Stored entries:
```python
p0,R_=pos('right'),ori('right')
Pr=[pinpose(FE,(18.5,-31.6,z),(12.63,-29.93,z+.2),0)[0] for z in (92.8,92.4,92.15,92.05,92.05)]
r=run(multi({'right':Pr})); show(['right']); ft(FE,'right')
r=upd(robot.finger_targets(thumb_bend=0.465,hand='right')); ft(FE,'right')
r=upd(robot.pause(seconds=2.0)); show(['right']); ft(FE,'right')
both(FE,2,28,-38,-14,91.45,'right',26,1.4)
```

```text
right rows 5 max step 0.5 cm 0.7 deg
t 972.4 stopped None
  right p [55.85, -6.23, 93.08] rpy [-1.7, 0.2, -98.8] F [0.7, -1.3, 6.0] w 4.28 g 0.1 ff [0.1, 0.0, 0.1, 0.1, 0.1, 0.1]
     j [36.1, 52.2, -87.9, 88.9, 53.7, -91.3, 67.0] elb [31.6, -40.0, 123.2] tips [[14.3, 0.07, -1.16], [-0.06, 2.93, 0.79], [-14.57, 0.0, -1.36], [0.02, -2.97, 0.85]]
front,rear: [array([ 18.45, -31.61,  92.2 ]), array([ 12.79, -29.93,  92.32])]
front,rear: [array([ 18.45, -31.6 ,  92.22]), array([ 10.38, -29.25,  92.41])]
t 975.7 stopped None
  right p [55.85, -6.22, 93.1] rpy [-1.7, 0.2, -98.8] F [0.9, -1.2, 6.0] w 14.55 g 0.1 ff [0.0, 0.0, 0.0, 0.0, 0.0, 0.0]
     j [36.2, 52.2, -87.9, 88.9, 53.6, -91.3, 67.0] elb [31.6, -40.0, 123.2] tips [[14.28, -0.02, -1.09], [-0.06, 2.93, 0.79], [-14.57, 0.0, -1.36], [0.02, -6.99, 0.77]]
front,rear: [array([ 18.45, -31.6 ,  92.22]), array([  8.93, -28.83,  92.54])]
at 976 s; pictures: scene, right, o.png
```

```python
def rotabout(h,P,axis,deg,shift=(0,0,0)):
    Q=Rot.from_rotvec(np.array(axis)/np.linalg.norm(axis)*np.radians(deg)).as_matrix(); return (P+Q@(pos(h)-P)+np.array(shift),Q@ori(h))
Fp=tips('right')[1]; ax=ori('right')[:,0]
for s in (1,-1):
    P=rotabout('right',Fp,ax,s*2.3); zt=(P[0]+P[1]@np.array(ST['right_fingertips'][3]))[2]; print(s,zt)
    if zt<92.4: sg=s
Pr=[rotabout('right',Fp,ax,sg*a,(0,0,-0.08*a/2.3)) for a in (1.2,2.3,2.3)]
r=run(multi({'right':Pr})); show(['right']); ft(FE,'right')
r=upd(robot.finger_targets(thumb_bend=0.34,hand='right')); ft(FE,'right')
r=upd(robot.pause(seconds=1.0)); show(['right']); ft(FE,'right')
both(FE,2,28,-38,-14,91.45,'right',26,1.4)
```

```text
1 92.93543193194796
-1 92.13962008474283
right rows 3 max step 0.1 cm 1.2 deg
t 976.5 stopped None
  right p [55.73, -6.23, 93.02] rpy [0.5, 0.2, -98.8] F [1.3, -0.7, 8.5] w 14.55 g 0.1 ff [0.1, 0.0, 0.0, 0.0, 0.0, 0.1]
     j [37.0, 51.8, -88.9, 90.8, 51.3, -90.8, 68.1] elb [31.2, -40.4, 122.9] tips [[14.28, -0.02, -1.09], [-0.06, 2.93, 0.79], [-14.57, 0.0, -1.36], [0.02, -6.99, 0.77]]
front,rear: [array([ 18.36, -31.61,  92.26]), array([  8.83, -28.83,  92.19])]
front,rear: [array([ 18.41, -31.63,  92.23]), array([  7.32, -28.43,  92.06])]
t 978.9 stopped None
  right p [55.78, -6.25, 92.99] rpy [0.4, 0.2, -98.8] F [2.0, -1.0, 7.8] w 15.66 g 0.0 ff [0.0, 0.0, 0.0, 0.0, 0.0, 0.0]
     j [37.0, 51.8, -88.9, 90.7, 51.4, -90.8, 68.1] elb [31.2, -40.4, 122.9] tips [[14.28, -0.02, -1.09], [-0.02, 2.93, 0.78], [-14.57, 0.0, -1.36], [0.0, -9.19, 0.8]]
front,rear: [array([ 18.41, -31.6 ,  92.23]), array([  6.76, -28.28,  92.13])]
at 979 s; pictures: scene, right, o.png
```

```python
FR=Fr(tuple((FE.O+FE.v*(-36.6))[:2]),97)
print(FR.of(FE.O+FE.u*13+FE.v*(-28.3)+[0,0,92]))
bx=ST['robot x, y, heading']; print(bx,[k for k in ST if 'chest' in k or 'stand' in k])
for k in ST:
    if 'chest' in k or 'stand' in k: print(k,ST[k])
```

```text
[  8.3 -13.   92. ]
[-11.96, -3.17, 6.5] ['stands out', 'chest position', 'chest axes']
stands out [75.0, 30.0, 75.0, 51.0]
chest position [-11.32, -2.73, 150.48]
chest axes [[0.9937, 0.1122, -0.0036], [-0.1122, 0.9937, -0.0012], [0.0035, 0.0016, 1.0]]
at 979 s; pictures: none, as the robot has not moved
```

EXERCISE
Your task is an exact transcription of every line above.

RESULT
```python
p0,R_=pos('right'),ori('right')
Pr=[pinpose(FE,(18.5,-31.6,z),(12.63,-29.93,z+.2),0)[0] for z in (92.8,92.4,92.15,92.05,92.05)]
r=run(multi({'right':Pr})); show(['right']); ft(FE,'right')
r=upd(robot.finger_targets(thumb_bend=0.465,hand='right')); ft(FE,'right')
r=upd(robot.pause(seconds=2.0)); show(['right']); ft(FE,'right')
both(FE,2,28,-38,-14,91.45,'right',26,1.4)
```

```text
right rows 5 max step 0.5 cm 0.7 deg
t 972.4 stopped None
  right p [55.85, -6.23, 93.08] rpy [-1.7, 0.2, -98.8] F [0.7, -1.3, 6.0] w 4.28 g 0.1 ff [0.1, 0.0, 0.1, 0.1, 0.1, 0.1]
     j [36.1, 52.2, -87.9, 88.9, 53.7, -91.3, 67.0] elb [31.6, -40.0, 123.2] tips [[14.3, 0.07, -1.16], [-0.06, 2.93, 0.79], [-14.57, 0.0, -1.36], [0.02, -2.97, 0.85]]
front,rear: [array([ 18.45, -31.61,  92.2 ]), array([ 12.79, -29.93,  92.32])]
front,rear: [array([ 18.45, -31.6 ,  92.22]), array([ 10.38, -29.25,  92.41])]
t 975.7 stopped None
  right p [55.85, -6.22, 93.1] rpy [-1.7, 0.2, -98.8] F [0.9, -1.2, 6.0] w 14.55 g 0.1 ff [0.0, 0.0, 0.0, 0.0, 0.0, 0.0]
     j [36.2, 52.2, -87.9, 88.9, 53.6, -91.3, 67.0] elb [31.6, -40.0, 123.2] tips [[14.28, -0.02, -1.09], [-0.06, 2.93, 0.79], [-14.57, 0.0, -1.36], [0.02, -6.99, 0.77]]
front,rear: [array([ 18.45, -31.6 ,  92.22]), array([  8.93, -28.83,  92.54])]
at 976 s; pictures: scene, right, o.png
```

```python
def rotabout(h,P,axis,deg,shift=(0,0,0)):
    Q=Rot.from_rotvec(np.array(axis)/np.linalg.norm(axis)*np.radians(deg)).as_matrix(); return (P+Q@(pos(h)-P)+np.array(shift),Q@ori(h))
Fp=tips('right')[1]; ax=ori('right')[:,0]
for s in (1,-1):
    P=rotabout('right',Fp,ax,s*2.3); zt=(P[0]+P[1]@np.array(ST['right_fingertips'][3]))[2]; print(s,zt)
    if zt<92.4: sg=s
Pr=[rotabout('right',Fp,ax,sg*a,(0,0,-0.08*a/2.3)) for a in (1.2,2.3,2.3)]
r=run(multi({'right':Pr})); show(['right']); ft(FE,'right')
r=upd(robot.finger_targets(thumb_bend=0.34,hand='right')); ft(FE,'right')
r=upd(robot.pause(seconds=1.0)); show(['right']); ft(FE,'right')
both(FE,2,28,-38,-14,91.45,'right',26,1.4)
```

```text
1 92.93543193194796
-1 92.13962008474283
right rows 3 max step 0.1 cm 1.2 deg
t 976.5 stopped None
  right p [55.73, -6.23, 93.02] rpy [0.5, 0.2, -98.8] F [1.3, -0.7, 8.5] w 14.55 g 0.1 ff [0.1, 0.0, 0.0, 0.0, 0.0, 0.1]
     j [37.0, 51.8, -88.9, 90.8, 51.3, -90.8, 68.1] elb [31.2, -40.4, 122.9] tips [[14.28, -0.02, -1.09], [-0.06, 2.93, 0.79], [-14.57, 0.0, -1.36], [0.02, -6.99, 0.77]]
front,rear: [array([ 18.36, -31.61,  92.26]), array([  8.83, -28.83,  92.19])]
front,rear: [array([ 18.41, -31.63,  92.23]), array([  7.32, -28.43,  92.06])]
t 978.9 stopped None
  right p [55.78, -6.25, 92.99] rpy [0.4, 0.2, -98.8] F [2.0, -1.0, 7.8] w 15.66 g 0.0 ff [0.0, 0.0, 0.0, 0.0, 0.0, 0.0]
     j [37.0, 51.8, -88.9, 90.7, 51.4, -90.8, 68.1] elb [31.2, -40.4, 122.9] tips [[14.28, -0.02, -1.09], [-0.02, 2.93, 0.78], [-14.57, 0.0, -1.36], [0.0, -9.19, 0.8]]
front,rear: [array([ 18.41, -31.6 ,  92.23]), array([  6.76, -28.28,  92.13])]
at 979 s; pictures: scene, right, o.png
```

```python
FR=Fr(tuple((FE.O+FE.v*(-36.6))[:2]),97)
print(FR.of(FE.O+FE.u*13+FE.v*(-28.3)+[0,0,92]))
bx=ST['robot x, y, heading']; print(bx,[k for k in ST if 'chest' in k or 'stand' in k])
for k in ST:
    if 'chest' in k or 'stand' in k: print(k,ST[k])
```

```text
[  8.3 -13.   92. ]
[-11.96, -3.17, 6.5] ['stands out', 'chest position', 'chest axes']
stands out [75.0, 30.0, 75.0, 51.0]
chest position [-11.32, -2.73, 150.48]
chest axes [[0.9937, 0.1122, -0.0036], [-0.1122, 0.9937, -0.0012], [0.0035, 0.0016, 1.0]]
at 979 s; pictures: none, as the robot has not moved
```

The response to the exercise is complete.